Thursday, February 11, 2010

More Snow

Friday we closed at 2pm and I headed home to pack and get a nap in before heading back out to White Grass for the big storm. I started out around 9pm and the further i headed out, the more traffic thinned. By the time I got to interstate 68, the only traffic on the road was state highway tracks and a couple of 18 wheelers. As I began to climb up Sidling Hill, I passed a plow in the ditch and two big rigs that were stuck in the middle of the roadway. I made my way around and kept a good head of steam up to crest the hill. As I made my way over the top, I noticed only one set of tire tracks in front of me which were pretty old as the were filling in with snow and the road unplowed due to the truck assigned to this stretch of road being out of commission at the time. I thought to myself, if the interstate is this bad, I cant imagine how bad the state roads will be. Once I got off the interstate the road seemed to get better. The blade brigade was out in full force along 219 with snow blowers, center blades, and loaders hard at work in addition to the standard plows. As I made my way into Accident, Maryland, visibility was low, the town dark, and not a soul stirring. The town felt vacant and cold as if it had been evacuated and reminded me of a trip I took several years back with Phil to North Carolina.

"Phil was always in pursuit of adventure as was I. Maybe that why we got along so well. In late summer, he would follow the weather closely to see what was brewing in the tropics, for one of his hobbies was chasing hurricanes. He took me along on about half a dozen; some tame and others down right terrifying.

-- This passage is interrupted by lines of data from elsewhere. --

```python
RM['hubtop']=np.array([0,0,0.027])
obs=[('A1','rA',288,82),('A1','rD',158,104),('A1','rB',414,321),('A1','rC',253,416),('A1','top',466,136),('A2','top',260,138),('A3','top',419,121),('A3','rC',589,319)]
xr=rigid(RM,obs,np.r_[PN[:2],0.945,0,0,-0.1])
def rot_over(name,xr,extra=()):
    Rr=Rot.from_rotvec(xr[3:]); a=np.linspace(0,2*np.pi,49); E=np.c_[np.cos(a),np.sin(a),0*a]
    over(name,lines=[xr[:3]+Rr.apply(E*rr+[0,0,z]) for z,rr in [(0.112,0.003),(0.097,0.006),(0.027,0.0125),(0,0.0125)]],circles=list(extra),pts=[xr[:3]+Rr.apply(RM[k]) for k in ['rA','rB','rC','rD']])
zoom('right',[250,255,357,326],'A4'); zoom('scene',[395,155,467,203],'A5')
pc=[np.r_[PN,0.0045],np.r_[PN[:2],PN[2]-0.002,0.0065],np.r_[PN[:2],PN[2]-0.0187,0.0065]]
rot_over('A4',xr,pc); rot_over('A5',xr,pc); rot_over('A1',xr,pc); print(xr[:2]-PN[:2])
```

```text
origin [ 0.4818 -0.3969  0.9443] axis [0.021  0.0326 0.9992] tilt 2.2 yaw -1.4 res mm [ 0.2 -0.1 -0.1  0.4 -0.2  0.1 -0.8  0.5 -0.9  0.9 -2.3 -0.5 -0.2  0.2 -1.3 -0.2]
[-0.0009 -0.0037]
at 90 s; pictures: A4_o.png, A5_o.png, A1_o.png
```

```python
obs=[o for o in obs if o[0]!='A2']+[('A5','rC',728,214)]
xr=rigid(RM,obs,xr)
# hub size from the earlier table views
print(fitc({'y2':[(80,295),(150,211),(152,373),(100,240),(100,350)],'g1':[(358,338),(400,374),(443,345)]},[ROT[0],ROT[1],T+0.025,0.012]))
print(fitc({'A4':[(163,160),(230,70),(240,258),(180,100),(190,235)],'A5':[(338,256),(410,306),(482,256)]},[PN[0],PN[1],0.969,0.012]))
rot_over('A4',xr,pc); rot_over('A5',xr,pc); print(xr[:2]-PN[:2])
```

We made 5 hour trip to Cape Hatteras for one such event to wait for the storm to hit, but upon arrival, the storm had changed course and the eye was predicted to make landfall at Cape Fear, South Carolina. We asked a couple of locals directions as we stretched our legs for a minute on the beach. The wind was strong and I could feel the low pressure as we stood staring at the angry sea. We climbed back into my Camaro which was well stocked with food, rope, harnesses, clothes and a spot light and began our 3 hour tour down the 2 lane road, but it wasnt long before the sky opened up. As we drove, conditions deteriorated and I was having trouble seeing as the wipers could no longer keep up with the volume of water falling from the sky. The road was dark with nary a building in sight. After a couple of hours, we cam upon the crossroads we were looking for and made our left turn. We made it less than half a mile before deep standing water in the road made passage impossible. Looking to the right, we could see a house with water pouring through it and down the front steps.

We turned around and continued down the road on which we had previously traveled, hoping to find an alternative route south. Driving along, the ditch to our right began to fill with water until it flowed freely over the top and into the woods which stood 100 yards off in the distance. To our left, we could see the towering masts of sailboats jutting back and forth in the bay, as the storm tossed the vessels about like toy ships in a bath tub. It wasnt long before the bay flowed over the road and the ditch, off through the trees in the distance.

We got nervous as we passed signs warning of alligators and our top speed dropped to a mere 20 mph as the water now flowed across the road about 6 inches deep. Knowing the car would not be able to proceed if the water got much deeper, Phil and I discussed a plan of action if the car were to die. It was only about 10pm with the storm surge still 4 hours away, which was a predicted 10 feet high. We would be forced to abandon the vehicle, at which point we would swim to the trees and tie ourselves off using the rope and harnesses we had packed. However the road began to clear up slightly as we came into a small town. We contemplated stopping, but signage and a man with a shotgun kept on us on the move. The road turned inland for a bit and only about 2 inches of water stood on the roadway. We drove for another hour or so before coming to another small community. Phil fired up the spotlight to search for a place to hunker down and wait out the storm. Approaching the end of town, Phil spotted a church with several cars out front and lit it up with the Q Beam which got a reply with a flashlight, a beacon of hope from God's house. We pulled into the gravel lot where we were greeted by several locals.

One of the locals told us the road was impassible beyond that point with 2 feet of water standing. The smell of gasoline filled the air as a 55 gallon drum floated by. Along the way, Phil and I spotted a row boat tied off to a small house across the street from the church. With still 2 hours before the storm surge hit, the water was already at the church steps, so we discussed plans to swim and get that boat if need be, but it was time to rest. We slept through the night on pews in the back of the chapel and awoke to a beautiful summer morning. And made our way west toward 95 for the long trip home."

(frantic scratchings from my journals)

Looking back at Weiss Knob...

I have always been fascinated with these windmills, but never taken a camera to one. I came across these just outside of Davis, WVA after sunset and snowshoed out to get up close and personal...

I headed out monday at sunset for a hike along the canal and Billy Goat trail, but got there a bit late and missed the good light. Gwadzilla ( often writes about the Billy Goat and has some images on his blog as well.

The Billy Goat in the snow...

An electrical fire...

The fire grows (note the wire draped across the fence)...

The next shot didnt turn out a)because the 50 feet of fence in front of me turned solid white, b) because I the sound from the wire arcing on the fence was so loud it startled me, causing me to drop the camera c) I was too busy high tailing it out of there or d) all of the above.
Powerless man..

Something interesting going on here...

On the move...

Good Guys always delivers and were not talkin pizza...


  1. sorry you did not catch that perfect wave

    good thing the Camero survived the storm

    nice photos

  2. Ah, the Camaro lived on, only die a violent and fiery death along the Potomac a few years later. I like to think of it as a Viking funeral of sorts.